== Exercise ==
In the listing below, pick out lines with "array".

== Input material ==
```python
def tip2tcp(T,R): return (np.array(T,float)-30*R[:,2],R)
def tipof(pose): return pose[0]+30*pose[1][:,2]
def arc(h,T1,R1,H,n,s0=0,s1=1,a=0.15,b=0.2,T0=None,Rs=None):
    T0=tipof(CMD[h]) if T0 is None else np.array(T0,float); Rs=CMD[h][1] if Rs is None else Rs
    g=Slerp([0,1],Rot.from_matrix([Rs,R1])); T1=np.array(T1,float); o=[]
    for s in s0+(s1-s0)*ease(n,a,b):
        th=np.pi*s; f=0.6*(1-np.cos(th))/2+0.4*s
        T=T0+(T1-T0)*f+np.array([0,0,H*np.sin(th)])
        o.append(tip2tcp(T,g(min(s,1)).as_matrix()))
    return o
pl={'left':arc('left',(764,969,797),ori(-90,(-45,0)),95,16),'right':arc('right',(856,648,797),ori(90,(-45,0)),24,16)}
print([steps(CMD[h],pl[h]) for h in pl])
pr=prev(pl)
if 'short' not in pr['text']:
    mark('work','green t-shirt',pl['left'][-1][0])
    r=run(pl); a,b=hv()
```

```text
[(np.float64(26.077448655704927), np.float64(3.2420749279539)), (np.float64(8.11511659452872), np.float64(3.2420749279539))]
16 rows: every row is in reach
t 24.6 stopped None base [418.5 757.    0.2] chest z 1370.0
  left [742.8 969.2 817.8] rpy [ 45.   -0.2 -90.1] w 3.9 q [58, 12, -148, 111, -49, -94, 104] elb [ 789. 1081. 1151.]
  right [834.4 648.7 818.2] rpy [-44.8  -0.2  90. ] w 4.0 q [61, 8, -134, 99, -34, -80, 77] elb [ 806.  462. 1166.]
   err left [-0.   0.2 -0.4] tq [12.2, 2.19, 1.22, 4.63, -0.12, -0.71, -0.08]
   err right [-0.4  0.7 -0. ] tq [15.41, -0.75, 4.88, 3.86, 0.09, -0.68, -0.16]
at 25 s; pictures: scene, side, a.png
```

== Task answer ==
def tip2tcp(T,R): return (np.array(T,float)-30*R[:,2],R)
    T0=tipof(CMD[h]) if T0 is None else np.array(T0,float); Rs=CMD[h][1] if Rs is None else Rs
    g=Slerp([0,1],Rot.from_matrix([Rs,R1])); T1=np.array(T1,float); o=[]
        T=T0+(T1-T0)*f+np.array([0,0,H*np.sin(th)])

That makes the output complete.